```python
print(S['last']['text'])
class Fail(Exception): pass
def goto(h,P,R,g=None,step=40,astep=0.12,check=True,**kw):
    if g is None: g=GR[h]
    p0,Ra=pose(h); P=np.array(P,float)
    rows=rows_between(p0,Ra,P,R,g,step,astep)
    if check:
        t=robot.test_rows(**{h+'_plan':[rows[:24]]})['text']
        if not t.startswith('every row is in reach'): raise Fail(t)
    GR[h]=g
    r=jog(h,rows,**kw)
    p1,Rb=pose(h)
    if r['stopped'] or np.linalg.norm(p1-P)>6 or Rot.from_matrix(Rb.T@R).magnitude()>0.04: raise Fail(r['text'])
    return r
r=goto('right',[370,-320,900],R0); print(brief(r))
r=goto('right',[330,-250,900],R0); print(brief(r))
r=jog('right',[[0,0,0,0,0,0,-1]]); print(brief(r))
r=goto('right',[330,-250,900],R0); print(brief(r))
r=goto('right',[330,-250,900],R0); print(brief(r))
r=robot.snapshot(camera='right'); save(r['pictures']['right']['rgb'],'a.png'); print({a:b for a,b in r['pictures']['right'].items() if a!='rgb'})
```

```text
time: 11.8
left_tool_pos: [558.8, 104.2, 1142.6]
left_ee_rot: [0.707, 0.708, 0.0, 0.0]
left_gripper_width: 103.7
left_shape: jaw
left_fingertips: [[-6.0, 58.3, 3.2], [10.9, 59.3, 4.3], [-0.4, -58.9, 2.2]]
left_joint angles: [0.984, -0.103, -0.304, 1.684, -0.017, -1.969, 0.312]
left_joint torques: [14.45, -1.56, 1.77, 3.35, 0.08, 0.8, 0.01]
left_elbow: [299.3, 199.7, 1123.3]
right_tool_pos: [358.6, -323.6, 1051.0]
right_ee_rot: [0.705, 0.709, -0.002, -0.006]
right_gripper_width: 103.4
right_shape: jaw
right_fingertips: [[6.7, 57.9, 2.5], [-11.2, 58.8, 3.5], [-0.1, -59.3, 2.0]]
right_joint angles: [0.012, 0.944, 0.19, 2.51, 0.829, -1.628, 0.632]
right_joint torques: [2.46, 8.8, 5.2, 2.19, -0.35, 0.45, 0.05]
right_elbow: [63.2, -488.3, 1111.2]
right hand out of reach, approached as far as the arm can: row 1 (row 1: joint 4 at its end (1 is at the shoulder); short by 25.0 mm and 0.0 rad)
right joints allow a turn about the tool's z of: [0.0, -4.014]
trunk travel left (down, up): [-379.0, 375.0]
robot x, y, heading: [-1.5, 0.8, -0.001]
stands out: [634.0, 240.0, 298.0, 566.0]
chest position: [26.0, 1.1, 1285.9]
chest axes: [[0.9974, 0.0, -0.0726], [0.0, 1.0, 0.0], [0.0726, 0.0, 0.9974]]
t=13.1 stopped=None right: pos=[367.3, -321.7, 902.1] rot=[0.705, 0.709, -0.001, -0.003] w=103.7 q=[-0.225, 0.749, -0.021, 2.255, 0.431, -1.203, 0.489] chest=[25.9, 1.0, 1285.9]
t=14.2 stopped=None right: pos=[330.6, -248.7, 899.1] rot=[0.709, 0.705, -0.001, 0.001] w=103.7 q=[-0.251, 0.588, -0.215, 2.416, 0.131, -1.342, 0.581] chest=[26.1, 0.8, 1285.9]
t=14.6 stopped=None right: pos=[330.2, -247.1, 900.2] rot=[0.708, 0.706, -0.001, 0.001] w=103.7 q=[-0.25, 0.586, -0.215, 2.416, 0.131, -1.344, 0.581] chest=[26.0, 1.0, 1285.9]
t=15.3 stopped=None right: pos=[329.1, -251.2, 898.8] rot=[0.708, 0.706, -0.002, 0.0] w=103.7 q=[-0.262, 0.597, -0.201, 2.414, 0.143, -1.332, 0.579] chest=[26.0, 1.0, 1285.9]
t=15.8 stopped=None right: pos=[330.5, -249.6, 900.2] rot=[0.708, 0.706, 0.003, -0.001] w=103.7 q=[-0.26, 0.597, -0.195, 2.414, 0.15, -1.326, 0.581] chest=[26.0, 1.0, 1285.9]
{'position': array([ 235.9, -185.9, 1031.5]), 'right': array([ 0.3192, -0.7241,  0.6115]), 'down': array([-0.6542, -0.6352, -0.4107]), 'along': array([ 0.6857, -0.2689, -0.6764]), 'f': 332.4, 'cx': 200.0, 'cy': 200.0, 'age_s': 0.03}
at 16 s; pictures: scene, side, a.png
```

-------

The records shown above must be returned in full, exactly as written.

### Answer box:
```python
print(S['last']['text'])
class Fail(Exception): pass
def goto(h,P,R,g=None,step=40,astep=0.12,check=True,**kw):
    if g is None: g=GR[h]
    p0,Ra=pose(h); P=np.array(P,float)
    rows=rows_between(p0,Ra,P,R,g,step,astep)
    if check:
        t=robot.test_rows(**{h+'_plan':[rows[:24]]})['text']
        if not t.startswith('every row is in reach'): raise Fail(t)
    GR[h]=g
    r=jog(h,rows,**kw)
    p1,Rb=pose(h)
    if r['stopped'] or np.linalg.norm(p1-P)>6 or Rot.from_matrix(Rb.T@R).magnitude()>0.04: raise Fail(r['text'])
    return r
r=goto('right',[370,-320,900],R0); print(brief(r))
r=goto('right',[330,-250,900],R0); print(brief(r))
r=jog('right',[[0,0,0,0,0,0,-1]]); print(brief(r))
r=goto('right',[330,-250,900],R0); print(brief(r))
r=goto('right',[330,-250,900],R0); print(brief(r))
r=robot.snapshot(camera='right'); save(r['pictures']['right']['rgb'],'a.png'); print({a:b for a,b in r['pictures']['right'].items() if a!='rgb'})
```

```text
time: 11.8
left_tool_pos: [558.8, 104.2, 1142.6]
left_ee_rot: [0.707, 0.708, 0.0, 0.0]
left_gripper_width: 103.7
left_shape: jaw
left_fingertips: [[-6.0, 58.3, 3.2], [10.9, 59.3, 4.3], [-0.4, -58.9, 2.2]]
left_joint angles: [0.984, -0.103, -0.304, 1.684, -0.017, -1.969, 0.312]
left_joint torques: [14.45, -1.56, 1.77, 3.35, 0.08, 0.8, 0.01]
left_elbow: [299.3, 199.7, 1123.3]
right_tool_pos: [358.6, -323.6, 1051.0]
right_ee_rot: [0.705, 0.709, -0.002, -0.006]
right_gripper_width: 103.4
right_shape: jaw
right_fingertips: [[6.7, 57.9, 2.5], [-11.2, 58.8, 3.5], [-0.1, -59.3, 2.0]]
right_joint angles: [0.012, 0.944, 0.19, 2.51, 0.829, -1.628, 0.632]
right_joint torques: [2.46, 8.8, 5.2, 2.19, -0.35, 0.45, 0.05]
right_elbow: [63.2, -488.3, 1111.2]
right hand out of reach, approached as far as the arm can: row 1 (row 1: joint 4 at its end (1 is at the shoulder); short by 25.0 mm and 0.0 rad)
right joints allow a turn about the tool's z of: [0.0, -4.014]
trunk travel left (down, up): [-379.0, 375.0]
robot x, y, heading: [-1.5, 0.8, -0.001]
stands out: [634.0, 240.0, 298.0, 566.0]
chest position: [26.0, 1.1, 1285.9]
chest axes: [[0.9974, 0.0, -0.0726], [0.0, 1.0, 0.0], [0.0726, 0.0, 0.9974]]
t=13.1 stopped=None right: pos=[367.3, -321.7, 902.1] rot=[0.705, 0.709, -0.001, -0.003] w=103.7 q=[-0.225, 0.749, -0.021, 2.255, 0.431, -1.203, 0.489] chest=[25.9, 1.0, 1285.9]
t=14.2 stopped=None right: pos=[330.6, -248.7, 899.1] rot=[0.709, 0.705, -0.001, 0.001] w=103.7 q=[-0.251, 0.588, -0.215, 2.416, 0.131, -1.342, 0.581] chest=[26.1, 0.8, 1285.9]
t=14.6 stopped=None right: pos=[330.2, -247.1, 900.2] rot=[0.708, 0.706, -0.001, 0.001] w=103.7 q=[-0.25, 0.586, -0.215, 2.416, 0.131, -1.344, 0.581] chest=[26.0, 1.0, 1285.9]
t=15.3 stopped=None right: pos=[329.1, -251.2, 898.8] rot=[0.708, 0.706, -0.002, 0.0] w=103.7 q=[-0.262, 0.597, -0.201, 2.414, 0.143, -1.332, 0.579] chest=[26.0, 1.0, 1285.9]
t=15.8 stopped=None right: pos=[330.5, -249.6, 900.2] rot=[0.708, 0.706, 0.003, -0.001] w=103.7 q=[-0.26, 0.597, -0.195, 2.414, 0.15, -1.326, 0.581] chest=[26.0, 1.0, 1285.9]
{'position': array([ 235.9, -185.9, 1031.5]), 'right': array([ 0.3192, -0.7241,  0.6115]), 'down': array([-0.6542, -0.6352, -0.4107]), 'along': array([ 0.6857, -0.2689, -0.6764]), 'f': 332.4, 'cx': 200.0, 'cy': 200.0, 'age_s': 0.03}
at 16 s; pictures: scene, side, a.png
```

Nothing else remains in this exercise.